He easily held her small body in his broad hands. He knew the baby was a girl because she was naked. She kicked her legs as if she wanted to dance, and her wide amber eyes gazed at him in seeming fascination. He stared down at her, wondering why she didn’t scream. Didn’t babies scream? Adults certainly did when they saw him. He didn’t like the sound. All he wanted to do was silence the noise.
The baby stared at him a moment before her mouth curled up at the corners, and she laughed. He froze at the unusual sound. With eyes alight, she grabbed her feet and continued to laugh. It was… all the things foreign to him. It wasn’t cruel or dark but careless, showing a freedom he’d never known. She wiggled in his hands, her pale, pink body flush with life and potential.

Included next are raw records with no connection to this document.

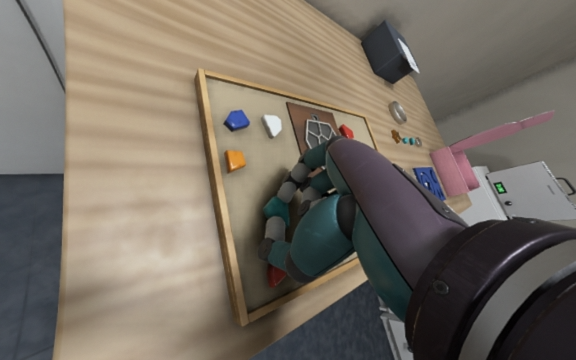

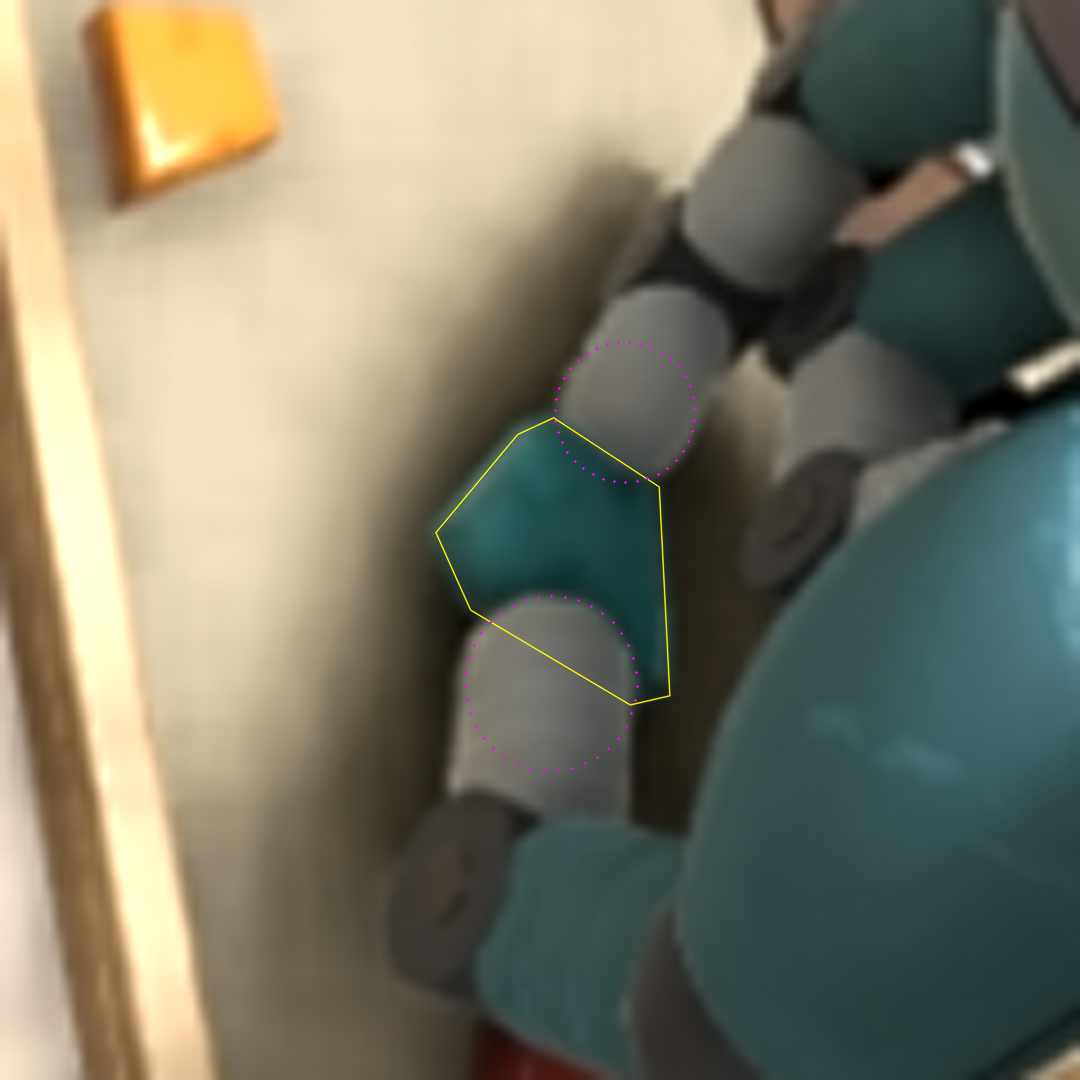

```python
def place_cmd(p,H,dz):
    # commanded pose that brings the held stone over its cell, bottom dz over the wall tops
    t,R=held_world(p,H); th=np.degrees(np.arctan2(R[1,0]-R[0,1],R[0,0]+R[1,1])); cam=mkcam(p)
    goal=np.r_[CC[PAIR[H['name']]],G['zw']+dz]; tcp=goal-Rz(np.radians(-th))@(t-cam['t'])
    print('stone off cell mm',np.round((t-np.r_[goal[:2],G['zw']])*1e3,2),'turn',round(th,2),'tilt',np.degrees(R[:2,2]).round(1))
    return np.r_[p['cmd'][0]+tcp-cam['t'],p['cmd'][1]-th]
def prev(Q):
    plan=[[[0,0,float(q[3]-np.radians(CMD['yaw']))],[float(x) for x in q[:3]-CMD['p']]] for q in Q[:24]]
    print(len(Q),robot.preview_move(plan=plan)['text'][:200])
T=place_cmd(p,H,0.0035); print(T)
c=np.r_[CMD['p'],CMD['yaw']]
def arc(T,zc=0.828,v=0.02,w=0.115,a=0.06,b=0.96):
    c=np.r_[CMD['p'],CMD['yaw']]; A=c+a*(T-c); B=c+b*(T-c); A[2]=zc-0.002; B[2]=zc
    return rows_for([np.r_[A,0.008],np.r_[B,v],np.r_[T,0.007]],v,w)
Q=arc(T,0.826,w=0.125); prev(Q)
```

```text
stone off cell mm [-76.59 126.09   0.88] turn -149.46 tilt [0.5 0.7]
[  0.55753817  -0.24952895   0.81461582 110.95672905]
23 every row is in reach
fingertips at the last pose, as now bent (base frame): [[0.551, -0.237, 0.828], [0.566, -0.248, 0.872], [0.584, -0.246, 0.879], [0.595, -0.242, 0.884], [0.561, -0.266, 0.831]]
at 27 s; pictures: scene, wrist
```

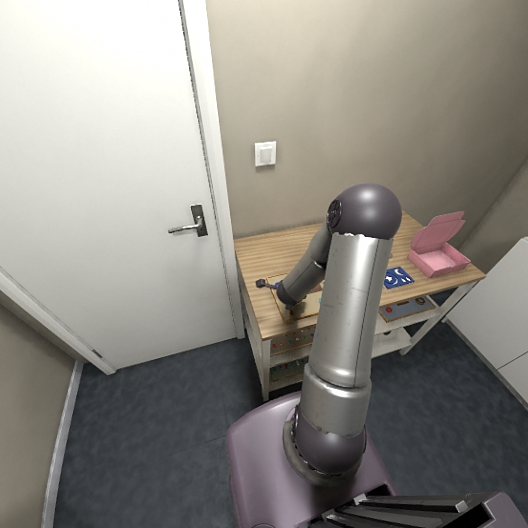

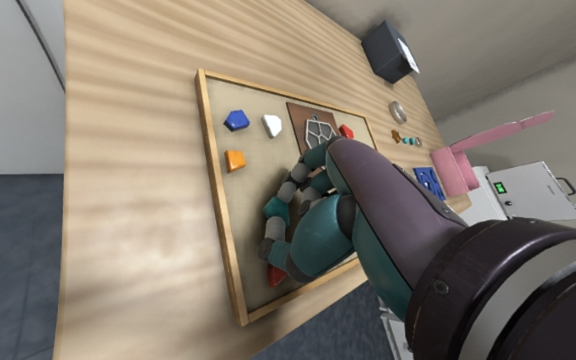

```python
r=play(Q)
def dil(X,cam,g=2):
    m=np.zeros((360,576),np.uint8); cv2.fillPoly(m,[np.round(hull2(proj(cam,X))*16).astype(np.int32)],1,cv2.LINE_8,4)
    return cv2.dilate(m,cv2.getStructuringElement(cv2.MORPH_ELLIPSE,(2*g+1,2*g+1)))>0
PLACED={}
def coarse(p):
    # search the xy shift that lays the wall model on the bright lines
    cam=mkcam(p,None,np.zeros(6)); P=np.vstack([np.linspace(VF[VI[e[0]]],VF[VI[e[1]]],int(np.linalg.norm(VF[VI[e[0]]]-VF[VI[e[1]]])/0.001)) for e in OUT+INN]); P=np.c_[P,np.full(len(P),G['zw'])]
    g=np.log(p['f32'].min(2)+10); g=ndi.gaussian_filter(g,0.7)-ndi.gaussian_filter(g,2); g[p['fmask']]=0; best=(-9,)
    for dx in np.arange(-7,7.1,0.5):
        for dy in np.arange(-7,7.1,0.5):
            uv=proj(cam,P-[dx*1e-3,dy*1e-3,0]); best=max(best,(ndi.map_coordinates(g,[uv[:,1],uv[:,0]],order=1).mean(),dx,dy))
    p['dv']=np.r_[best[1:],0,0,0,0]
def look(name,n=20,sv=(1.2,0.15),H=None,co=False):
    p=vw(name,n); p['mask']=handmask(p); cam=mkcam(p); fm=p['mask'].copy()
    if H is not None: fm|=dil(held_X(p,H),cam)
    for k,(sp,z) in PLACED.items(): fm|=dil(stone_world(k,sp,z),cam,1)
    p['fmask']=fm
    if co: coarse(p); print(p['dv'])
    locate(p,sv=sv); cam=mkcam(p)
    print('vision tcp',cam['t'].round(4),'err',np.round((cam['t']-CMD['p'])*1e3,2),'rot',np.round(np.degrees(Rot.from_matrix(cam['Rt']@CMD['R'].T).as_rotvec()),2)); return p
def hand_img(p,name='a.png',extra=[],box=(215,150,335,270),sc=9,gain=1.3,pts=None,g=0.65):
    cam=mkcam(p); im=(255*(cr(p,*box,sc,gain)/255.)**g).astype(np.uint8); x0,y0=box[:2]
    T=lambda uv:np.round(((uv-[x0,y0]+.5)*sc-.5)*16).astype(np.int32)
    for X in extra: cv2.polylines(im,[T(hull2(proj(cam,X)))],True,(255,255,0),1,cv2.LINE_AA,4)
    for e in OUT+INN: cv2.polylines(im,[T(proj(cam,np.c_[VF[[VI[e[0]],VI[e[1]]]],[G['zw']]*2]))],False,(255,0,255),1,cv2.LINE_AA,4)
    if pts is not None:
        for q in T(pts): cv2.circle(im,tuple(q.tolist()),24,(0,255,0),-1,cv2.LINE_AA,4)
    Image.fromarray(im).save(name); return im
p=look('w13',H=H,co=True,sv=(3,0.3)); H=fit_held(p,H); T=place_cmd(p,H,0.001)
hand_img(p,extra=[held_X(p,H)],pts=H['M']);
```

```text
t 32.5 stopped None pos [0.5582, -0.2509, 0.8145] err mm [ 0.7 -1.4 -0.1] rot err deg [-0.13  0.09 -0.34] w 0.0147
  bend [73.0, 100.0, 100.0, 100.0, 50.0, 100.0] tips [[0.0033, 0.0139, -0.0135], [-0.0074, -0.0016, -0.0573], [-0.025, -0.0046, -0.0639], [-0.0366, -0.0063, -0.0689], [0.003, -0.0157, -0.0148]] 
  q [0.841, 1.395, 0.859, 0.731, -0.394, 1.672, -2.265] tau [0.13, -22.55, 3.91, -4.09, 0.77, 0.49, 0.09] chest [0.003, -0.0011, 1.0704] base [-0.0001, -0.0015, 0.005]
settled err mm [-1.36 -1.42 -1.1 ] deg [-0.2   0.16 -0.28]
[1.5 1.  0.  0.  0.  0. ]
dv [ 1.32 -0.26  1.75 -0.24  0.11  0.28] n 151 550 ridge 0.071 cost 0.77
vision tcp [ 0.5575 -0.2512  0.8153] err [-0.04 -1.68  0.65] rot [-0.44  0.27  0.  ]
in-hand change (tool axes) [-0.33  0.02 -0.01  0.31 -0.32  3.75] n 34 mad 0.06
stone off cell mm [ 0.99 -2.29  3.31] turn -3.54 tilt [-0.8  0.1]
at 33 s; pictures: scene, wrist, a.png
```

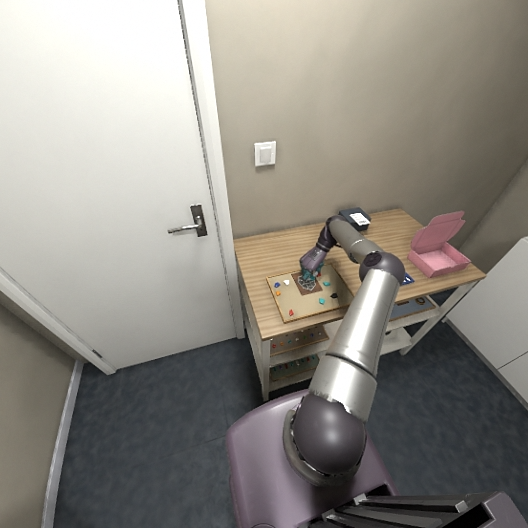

Battle roars and the cries of the dying met his ears again, in stark contrast to the little life he held. He wrenched his gaze away from her and looked around the charred hut and over the collapsed roof. The light from the fires consuming the village illuminated the destruction and the blood splattered on the walls and floor. It was a view he was accustomed to, one he understood. The weight of his sword was one he only noticed when it wasn’t there. He returned his gaze to the baby. This was something he didn’t understand. She was confusing.

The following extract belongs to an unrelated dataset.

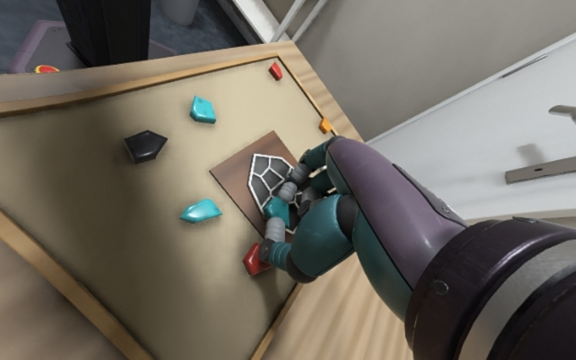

She laughed again as goosebumps broke out over her body. She was cold. He scanned the area and spotted a blanket that only had blood on one corner. He wrapped her as best he could, another thing unfamiliar to him, and his black armored gloves made the action awkward. Then he pressed her against his steel chest. He wanted her to survive. He didn’t know why—he just knew he didn’t want her to die.
A young woman lay on the floor at his feet, one he thought was dead. It appeared she had only been knocked out. She lay on her side, one arm stretched out to him, her normally golden skin sickly pale. Her dark brown hair was short, barely reaching past her ears, and one side of her head was caked with blood. The southern part of the kingdom of Grekenus didn’t seem too fond of hair as most of the men in the village were bald and beardless while the women grew hair no longer than their chins.

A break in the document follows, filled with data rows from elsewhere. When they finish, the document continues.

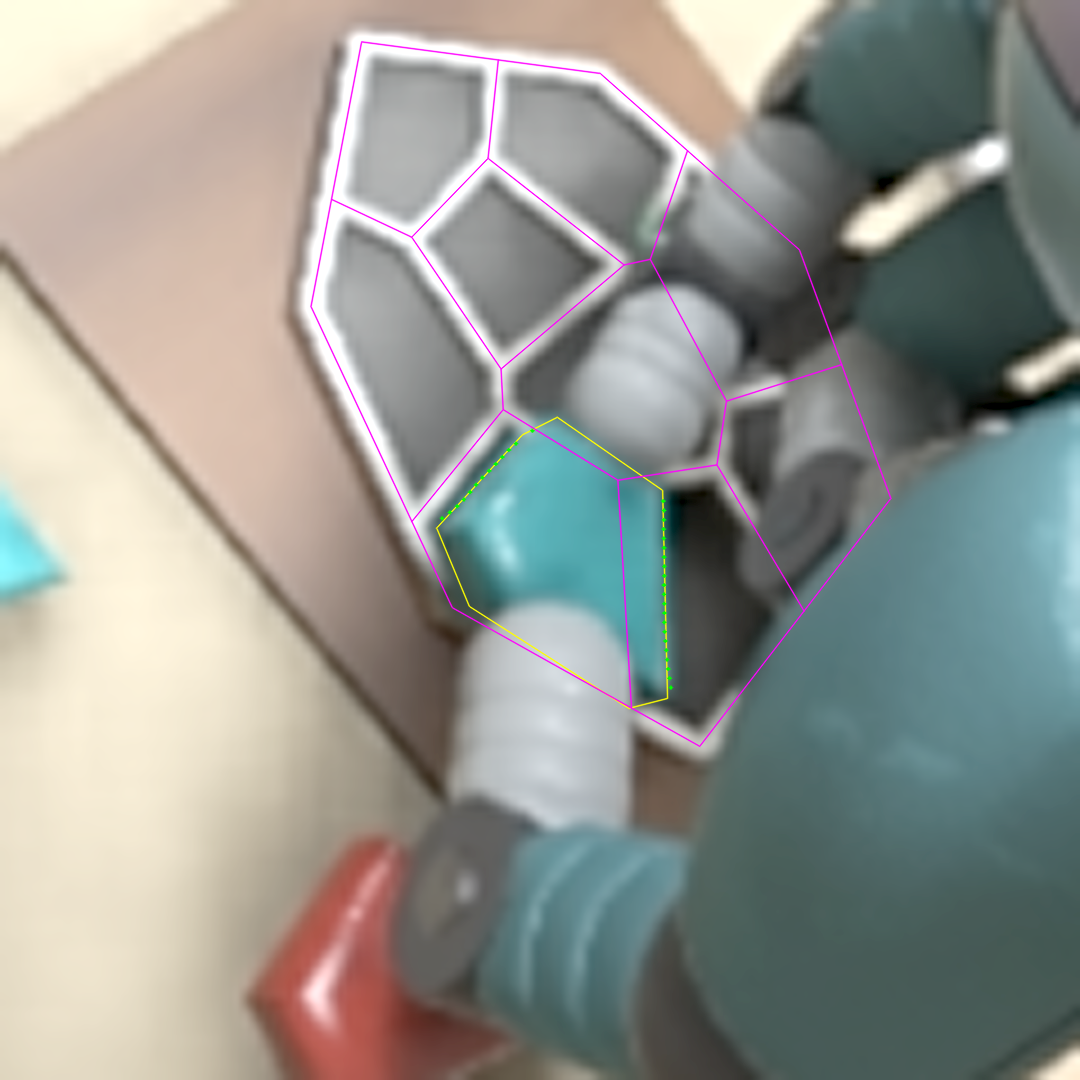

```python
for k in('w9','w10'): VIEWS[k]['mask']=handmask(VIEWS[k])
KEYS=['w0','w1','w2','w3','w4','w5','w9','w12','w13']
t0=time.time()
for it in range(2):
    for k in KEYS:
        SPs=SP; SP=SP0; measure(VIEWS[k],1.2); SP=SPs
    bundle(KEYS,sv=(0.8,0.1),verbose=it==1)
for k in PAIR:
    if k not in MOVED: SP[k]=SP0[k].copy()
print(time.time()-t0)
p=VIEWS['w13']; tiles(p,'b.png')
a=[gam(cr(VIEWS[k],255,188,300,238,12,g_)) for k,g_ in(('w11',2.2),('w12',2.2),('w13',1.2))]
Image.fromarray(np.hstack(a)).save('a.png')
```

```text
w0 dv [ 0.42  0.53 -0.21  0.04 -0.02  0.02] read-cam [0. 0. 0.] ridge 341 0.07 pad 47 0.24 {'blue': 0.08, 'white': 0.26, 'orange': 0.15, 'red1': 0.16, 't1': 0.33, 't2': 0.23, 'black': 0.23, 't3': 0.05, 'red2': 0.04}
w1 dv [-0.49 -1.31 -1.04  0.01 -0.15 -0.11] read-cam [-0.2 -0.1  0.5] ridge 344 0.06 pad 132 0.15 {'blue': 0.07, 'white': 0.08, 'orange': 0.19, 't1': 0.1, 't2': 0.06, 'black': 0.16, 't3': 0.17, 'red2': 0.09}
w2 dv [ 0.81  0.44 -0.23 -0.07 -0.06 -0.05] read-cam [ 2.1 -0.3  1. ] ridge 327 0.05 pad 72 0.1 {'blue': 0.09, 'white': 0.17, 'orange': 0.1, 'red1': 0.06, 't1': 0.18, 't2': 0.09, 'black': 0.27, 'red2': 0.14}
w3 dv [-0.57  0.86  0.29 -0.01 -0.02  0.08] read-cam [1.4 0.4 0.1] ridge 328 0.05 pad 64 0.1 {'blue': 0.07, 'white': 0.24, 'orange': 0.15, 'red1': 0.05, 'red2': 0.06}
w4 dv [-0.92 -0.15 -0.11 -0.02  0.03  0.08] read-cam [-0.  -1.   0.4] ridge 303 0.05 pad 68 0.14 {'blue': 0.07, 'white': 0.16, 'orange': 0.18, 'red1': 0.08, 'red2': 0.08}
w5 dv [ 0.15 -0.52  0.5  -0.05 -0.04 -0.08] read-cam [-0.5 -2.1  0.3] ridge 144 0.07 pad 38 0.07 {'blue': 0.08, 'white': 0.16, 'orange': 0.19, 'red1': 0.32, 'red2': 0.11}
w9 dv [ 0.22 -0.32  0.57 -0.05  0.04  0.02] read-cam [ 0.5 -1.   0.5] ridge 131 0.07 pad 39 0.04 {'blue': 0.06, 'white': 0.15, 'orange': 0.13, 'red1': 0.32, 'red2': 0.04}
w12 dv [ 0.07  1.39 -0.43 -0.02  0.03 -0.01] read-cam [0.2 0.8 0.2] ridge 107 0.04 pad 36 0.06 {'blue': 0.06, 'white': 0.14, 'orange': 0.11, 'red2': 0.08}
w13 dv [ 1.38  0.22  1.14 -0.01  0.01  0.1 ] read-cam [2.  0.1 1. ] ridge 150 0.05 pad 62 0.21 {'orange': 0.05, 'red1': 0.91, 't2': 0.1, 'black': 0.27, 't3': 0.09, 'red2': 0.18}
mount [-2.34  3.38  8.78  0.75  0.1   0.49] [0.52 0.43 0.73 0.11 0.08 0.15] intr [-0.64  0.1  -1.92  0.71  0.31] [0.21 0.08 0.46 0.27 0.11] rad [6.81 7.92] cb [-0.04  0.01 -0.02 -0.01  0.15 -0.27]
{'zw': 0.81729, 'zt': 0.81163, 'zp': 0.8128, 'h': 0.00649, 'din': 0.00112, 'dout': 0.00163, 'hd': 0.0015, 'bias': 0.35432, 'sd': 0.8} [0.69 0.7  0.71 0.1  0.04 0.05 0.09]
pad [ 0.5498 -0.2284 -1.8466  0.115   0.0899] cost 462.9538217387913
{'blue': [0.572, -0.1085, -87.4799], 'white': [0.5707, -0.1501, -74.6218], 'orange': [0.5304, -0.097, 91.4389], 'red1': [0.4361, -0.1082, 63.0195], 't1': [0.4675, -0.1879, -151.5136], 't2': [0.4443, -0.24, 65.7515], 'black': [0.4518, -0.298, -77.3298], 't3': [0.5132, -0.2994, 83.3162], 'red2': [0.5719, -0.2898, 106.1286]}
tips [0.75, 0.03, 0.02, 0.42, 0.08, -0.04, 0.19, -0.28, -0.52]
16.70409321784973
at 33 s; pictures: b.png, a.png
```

“Please don’t kill her,” she said, dark eyes wide and dazed. “Don’t kill my daughter. Please, I beg you.”
She spoke in Spart, the native language of the kingdom. He knew it well enough to communicate effectively.
He looked at the baby and then back at the woman. If he wanted the baby to survive, she needed a caretaker. Since the woman was her mother, who better? He strode over to the woman where she struggled to rise and grabbed her arm. She winced at his grip as he tugged her to her feet. He shoved the baby into her arms before dragging her outside.
“What are you—?”
“Silence,” he said curtly. He observed the chaos through the smoke and beyond the fires. The broken dead littered the ground and fire ate everything it touched. A horse galloped toward them, one that belonged to the village since there was neither a saddle nor bridle on the beast. He let go of the woman and pointed to the ground.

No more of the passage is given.